The bibliography is not in the proper format of Biomolecules journal. Authors must take care of this aspect and deeply revise this section. For example, the reference number 1 should appear in the following form:

Bier, D.; Thiel, P.; Briels, J.; Ottmann, C. Stabilization of Protein-Protein Interaction in chemical biology and drug discovery. Prog. Biophys. Mol. Biol. 2015, 119, 10-19. https://doi.org/10.1016/j.pbiomolbio.2015.05.002.

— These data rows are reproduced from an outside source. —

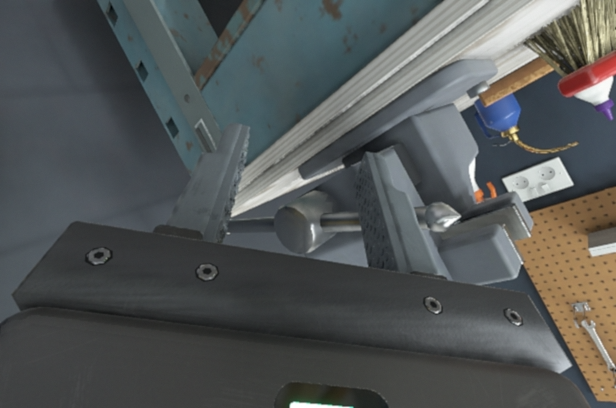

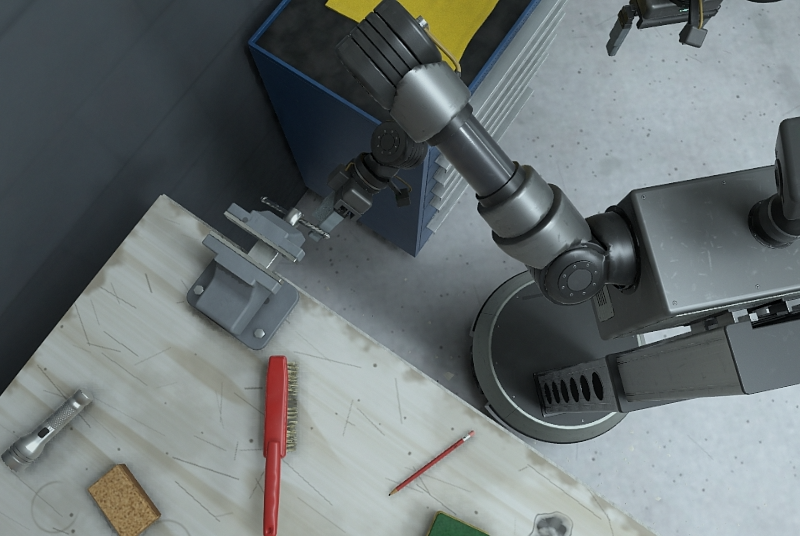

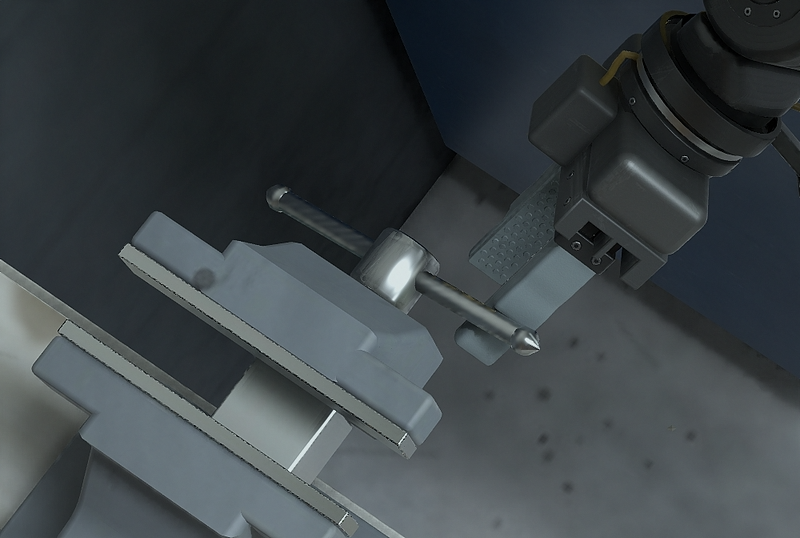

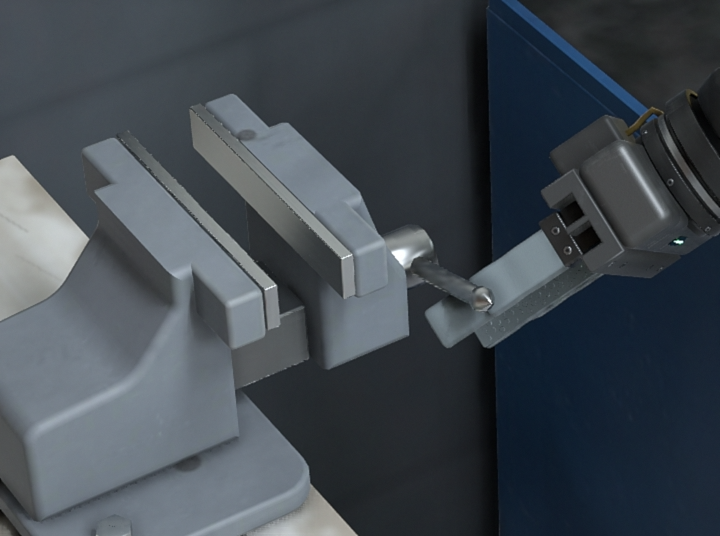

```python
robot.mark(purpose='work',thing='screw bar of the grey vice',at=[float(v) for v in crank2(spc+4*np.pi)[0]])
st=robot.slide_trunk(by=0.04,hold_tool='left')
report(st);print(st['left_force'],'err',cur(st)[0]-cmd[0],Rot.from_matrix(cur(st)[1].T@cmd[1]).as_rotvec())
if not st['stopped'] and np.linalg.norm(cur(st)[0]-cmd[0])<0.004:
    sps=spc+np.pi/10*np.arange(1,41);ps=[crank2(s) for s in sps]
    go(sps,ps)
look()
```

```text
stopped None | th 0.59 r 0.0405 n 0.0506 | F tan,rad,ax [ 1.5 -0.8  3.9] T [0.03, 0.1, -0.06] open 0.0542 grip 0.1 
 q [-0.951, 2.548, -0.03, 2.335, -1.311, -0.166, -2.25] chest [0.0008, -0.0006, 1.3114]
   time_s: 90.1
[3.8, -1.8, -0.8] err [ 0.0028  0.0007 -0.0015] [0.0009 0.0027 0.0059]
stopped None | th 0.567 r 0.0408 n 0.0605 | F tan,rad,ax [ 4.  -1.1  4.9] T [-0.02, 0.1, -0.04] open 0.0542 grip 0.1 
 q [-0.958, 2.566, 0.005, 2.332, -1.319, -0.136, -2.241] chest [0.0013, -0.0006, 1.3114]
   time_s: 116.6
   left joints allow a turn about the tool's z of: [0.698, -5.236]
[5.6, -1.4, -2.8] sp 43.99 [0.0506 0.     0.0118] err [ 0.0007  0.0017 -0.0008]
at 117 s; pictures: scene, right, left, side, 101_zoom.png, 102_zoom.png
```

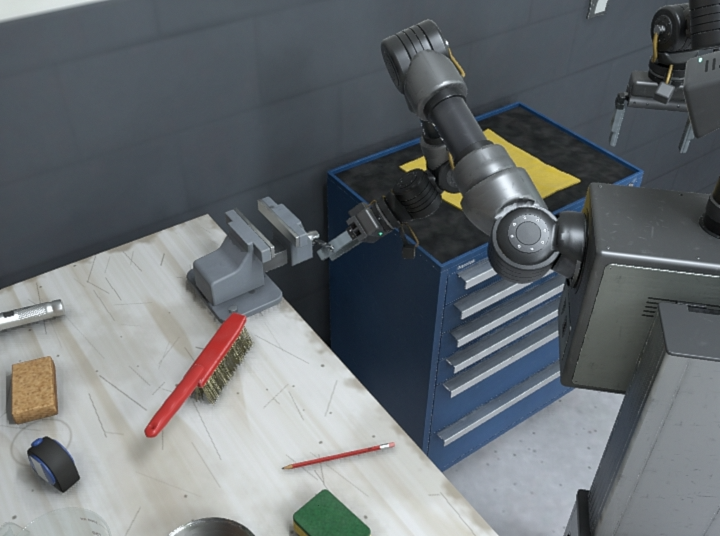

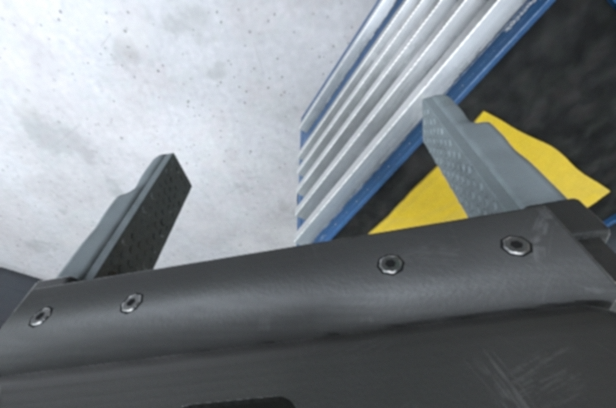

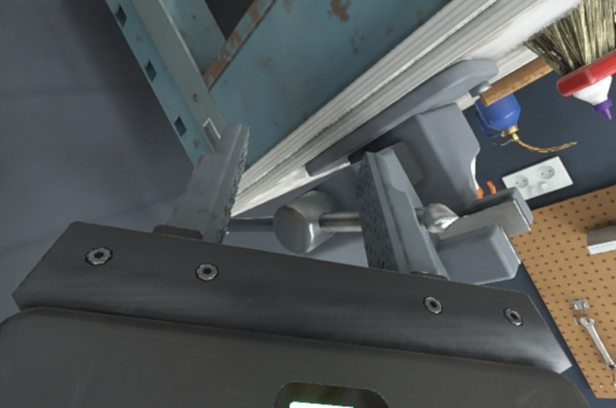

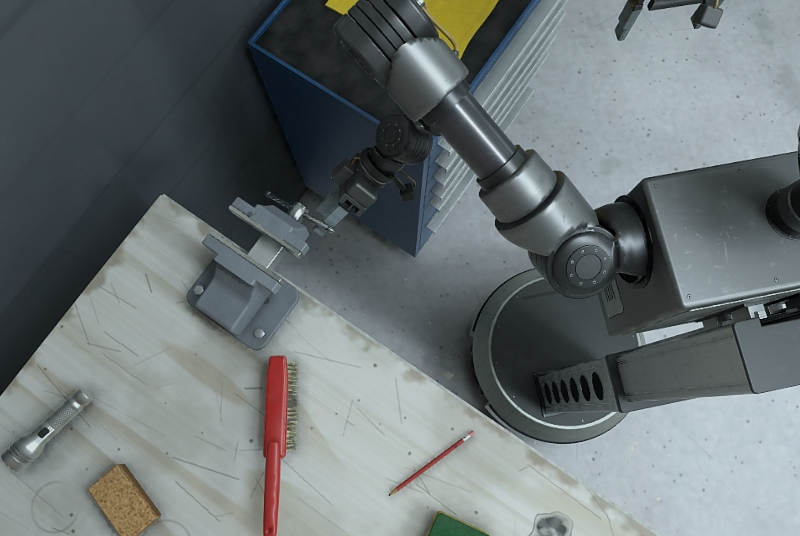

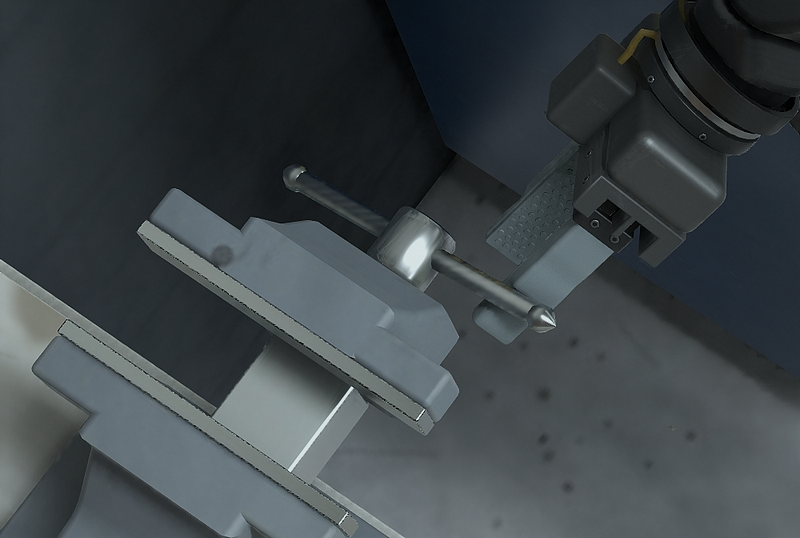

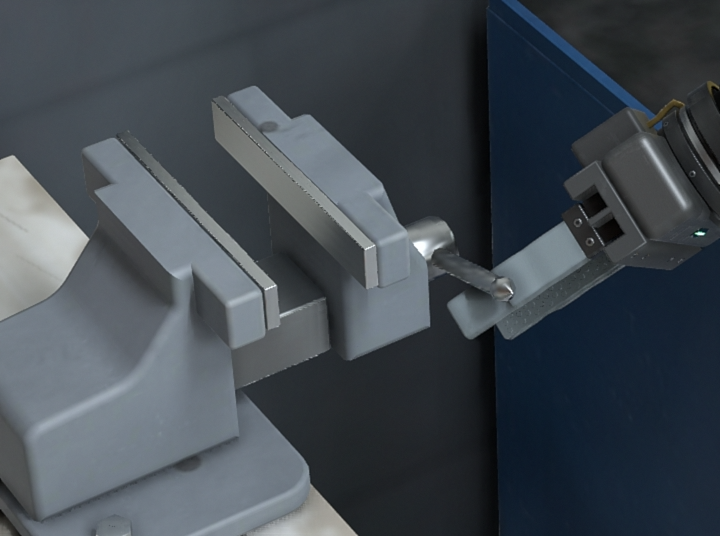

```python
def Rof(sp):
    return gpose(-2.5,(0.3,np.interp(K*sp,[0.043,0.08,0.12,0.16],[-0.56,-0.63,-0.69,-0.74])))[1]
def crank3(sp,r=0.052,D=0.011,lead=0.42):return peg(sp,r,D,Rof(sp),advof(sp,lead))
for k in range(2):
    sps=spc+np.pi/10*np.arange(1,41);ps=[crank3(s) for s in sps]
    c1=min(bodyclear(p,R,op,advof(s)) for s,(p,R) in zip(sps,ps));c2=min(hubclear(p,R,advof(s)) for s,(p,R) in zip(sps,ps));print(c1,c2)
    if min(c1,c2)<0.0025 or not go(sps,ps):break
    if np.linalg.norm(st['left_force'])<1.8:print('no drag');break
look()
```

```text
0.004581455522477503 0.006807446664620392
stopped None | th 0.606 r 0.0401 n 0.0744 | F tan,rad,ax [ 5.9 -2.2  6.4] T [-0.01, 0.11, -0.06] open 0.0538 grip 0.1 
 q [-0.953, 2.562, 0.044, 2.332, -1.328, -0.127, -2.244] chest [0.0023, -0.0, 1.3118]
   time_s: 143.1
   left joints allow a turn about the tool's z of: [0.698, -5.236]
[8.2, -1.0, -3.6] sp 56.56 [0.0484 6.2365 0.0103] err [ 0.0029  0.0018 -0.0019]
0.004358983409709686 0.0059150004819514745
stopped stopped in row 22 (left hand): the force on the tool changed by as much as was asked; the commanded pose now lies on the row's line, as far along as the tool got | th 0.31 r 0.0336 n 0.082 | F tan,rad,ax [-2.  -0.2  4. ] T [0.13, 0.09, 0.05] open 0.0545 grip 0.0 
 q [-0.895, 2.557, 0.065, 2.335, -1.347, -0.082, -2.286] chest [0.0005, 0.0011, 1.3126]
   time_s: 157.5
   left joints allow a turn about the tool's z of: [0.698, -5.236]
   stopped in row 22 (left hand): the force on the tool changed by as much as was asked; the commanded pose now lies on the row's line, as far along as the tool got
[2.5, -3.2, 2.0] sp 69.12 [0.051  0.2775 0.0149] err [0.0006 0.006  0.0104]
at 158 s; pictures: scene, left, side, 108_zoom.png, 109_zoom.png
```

Moreover, the amount of bibliography of the present manuscript is lower than other works with similar length in terms of pages. For this reason and in order to improve this number some advices are indicated in the upper part is this reviewing document.

--------

OVERVIEW AND FINAL COMMENTS

The submitted work is well-designed and the gathered results are interesting for the biomedical field. For this reason, I will recommend the present scientific manuscript for further publication in Biomolecules journal once all the aforementioned suggestions will be fixed.

Author Response

Please see the attachment.

Author Response File: Author Response.pdf

Round 2

Reviewer 1 Report

The authors have addressed all the comments and suggestions I made in the first review. The quality of the article has significantly improved. I believe the paper is acceptable for publication in the Biomolecules. Good job!

Reviewer 2 Report

The changes made by the authors have fully satisfied my previous request. Based on the quality and importance of the submitted work I warmly recommend it to further publication in Biomolecules journal. The present article fulfills with the high-standards of Biomolecules journal.